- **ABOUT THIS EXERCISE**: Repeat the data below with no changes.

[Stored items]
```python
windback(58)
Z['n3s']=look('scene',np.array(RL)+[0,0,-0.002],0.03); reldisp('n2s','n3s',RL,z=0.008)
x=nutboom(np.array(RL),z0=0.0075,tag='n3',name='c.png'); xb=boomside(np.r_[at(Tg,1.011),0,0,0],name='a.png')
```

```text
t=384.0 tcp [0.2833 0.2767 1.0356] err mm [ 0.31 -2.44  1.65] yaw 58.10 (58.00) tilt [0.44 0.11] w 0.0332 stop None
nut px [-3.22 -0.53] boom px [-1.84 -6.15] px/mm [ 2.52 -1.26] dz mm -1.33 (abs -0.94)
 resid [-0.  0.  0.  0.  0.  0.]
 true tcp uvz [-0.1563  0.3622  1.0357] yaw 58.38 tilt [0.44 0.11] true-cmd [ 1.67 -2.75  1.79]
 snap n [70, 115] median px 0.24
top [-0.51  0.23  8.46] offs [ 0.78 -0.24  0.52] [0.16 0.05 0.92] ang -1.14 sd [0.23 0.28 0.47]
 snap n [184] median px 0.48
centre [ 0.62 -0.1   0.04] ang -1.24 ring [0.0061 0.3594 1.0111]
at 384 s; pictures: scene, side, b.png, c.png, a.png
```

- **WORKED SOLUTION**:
```python
windback(58)
Z['n3s']=look('scene',np.array(RL)+[0,0,-0.002],0.03); reldisp('n2s','n3s',RL,z=0.008)
x=nutboom(np.array(RL),z0=0.0075,tag='n3',name='c.png'); xb=boomside(np.r_[at(Tg,1.011),0,0,0],name='a.png')
```

```text
t=384.0 tcp [0.2833 0.2767 1.0356] err mm [ 0.31 -2.44  1.65] yaw 58.10 (58.00) tilt [0.44 0.11] w 0.0332 stop None
nut px [-3.22 -0.53] boom px [-1.84 -6.15] px/mm [ 2.52 -1.26] dz mm -1.33 (abs -0.94)
 resid [-0.  0.  0.  0.  0.  0.]
 true tcp uvz [-0.1563  0.3622  1.0357] yaw 58.38 tilt [0.44 0.11] true-cmd [ 1.67 -2.75  1.79]
 snap n [70, 115] median px 0.24
top [-0.51  0.23  8.46] offs [ 0.78 -0.24  0.52] [0.16 0.05 0.92] ang -1.14 sd [0.23 0.28 0.47]
 snap n [184] median px 0.48
centre [ 0.62 -0.1   0.04] ang -1.24 ring [0.0061 0.3594 1.0111]
at 384 s; pictures: scene, side, b.png, c.png, a.png
```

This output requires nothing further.